Tuesday, December 7, 2010

Conditions Deplored for Migrants Being Held in Greece at Turkish Border

New York Times
December 7, 2010

While Frontex, the European Union border agency, has sent a special force to close the Greek-Turkish land border to illegal immigration, a human rights group visiting the area said on Monday that they had found more than 800 migrants being held in “inhumane” conditions in Greece, with 120 minors including 9 girls locked up in one overcrowded facility containing 450 people.

Greece’s northeastern land border has become a big crossing point for economic migrants and refugees trying to enter the European Union now that sea routes to Italy and Malta have been closed. In October, Greece requested help from Frontex, which on Nov. 2 sent 175 agents, a helicopter and detector equipment to the region to halt the arrivals.

Gil Arias Fernández, deputy executive director of Warsaw-based Frontex, said in Athens last week that migrant numbers had dropped by 44 percent since the operation began, with 4,720 people intercepted in November compared with 7,586 the previous month; 13 smugglers had been arrested, too.

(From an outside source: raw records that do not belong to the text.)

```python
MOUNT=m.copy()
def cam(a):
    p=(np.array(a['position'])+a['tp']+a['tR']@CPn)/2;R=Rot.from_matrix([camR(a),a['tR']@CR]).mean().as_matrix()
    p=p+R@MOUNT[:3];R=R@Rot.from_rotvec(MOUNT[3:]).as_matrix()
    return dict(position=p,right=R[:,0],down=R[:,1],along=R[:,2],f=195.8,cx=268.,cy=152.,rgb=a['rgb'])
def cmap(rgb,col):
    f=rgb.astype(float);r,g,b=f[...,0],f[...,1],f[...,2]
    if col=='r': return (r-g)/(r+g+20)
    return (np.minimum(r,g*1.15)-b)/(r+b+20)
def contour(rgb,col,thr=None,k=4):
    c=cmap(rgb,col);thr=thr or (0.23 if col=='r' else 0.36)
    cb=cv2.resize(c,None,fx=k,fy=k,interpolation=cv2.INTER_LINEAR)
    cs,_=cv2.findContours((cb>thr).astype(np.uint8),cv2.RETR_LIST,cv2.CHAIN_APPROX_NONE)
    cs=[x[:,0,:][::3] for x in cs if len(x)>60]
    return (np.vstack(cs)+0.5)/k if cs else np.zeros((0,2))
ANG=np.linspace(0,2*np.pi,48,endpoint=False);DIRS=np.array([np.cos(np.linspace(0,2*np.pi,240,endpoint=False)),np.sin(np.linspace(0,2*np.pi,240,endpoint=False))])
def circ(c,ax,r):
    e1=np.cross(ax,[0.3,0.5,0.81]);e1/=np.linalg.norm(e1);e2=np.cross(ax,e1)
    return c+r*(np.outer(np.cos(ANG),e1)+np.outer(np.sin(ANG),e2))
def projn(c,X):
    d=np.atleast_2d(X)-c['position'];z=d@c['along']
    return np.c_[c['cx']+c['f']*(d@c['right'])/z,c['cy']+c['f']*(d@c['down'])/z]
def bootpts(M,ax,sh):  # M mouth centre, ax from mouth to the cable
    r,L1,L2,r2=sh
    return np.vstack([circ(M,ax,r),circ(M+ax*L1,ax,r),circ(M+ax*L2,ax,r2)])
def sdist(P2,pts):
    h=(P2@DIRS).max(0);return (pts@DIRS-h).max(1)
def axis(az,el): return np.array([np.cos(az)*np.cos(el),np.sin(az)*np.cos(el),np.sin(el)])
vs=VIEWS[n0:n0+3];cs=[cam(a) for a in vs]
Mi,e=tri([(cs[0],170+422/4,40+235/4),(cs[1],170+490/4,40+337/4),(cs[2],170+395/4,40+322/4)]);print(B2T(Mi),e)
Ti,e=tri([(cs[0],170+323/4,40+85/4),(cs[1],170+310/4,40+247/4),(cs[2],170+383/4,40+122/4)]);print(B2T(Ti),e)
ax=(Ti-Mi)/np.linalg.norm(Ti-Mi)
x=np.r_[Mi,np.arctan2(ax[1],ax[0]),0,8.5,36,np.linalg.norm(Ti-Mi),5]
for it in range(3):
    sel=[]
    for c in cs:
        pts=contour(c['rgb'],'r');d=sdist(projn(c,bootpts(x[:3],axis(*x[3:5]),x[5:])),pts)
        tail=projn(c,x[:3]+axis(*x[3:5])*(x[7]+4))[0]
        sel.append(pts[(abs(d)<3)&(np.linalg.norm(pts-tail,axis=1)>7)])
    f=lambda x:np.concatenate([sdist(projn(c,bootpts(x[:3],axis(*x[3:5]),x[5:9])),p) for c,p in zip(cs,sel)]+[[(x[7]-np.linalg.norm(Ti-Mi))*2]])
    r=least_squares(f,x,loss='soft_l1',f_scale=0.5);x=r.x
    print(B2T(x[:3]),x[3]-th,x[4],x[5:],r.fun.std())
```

But members of Human Rights Watch, a Washington-based rights body, issued a statement in Brussels on Monday saying that they had found Afghans, Eritreans, Iraqis, Algerians, Syrians, Iranians and Moroccans in “degrading” conditions at four of the five detention centers along the border, and that Frontex could not “turn a blind eye to the humanitarian crisis for migrants in the Greek border region.”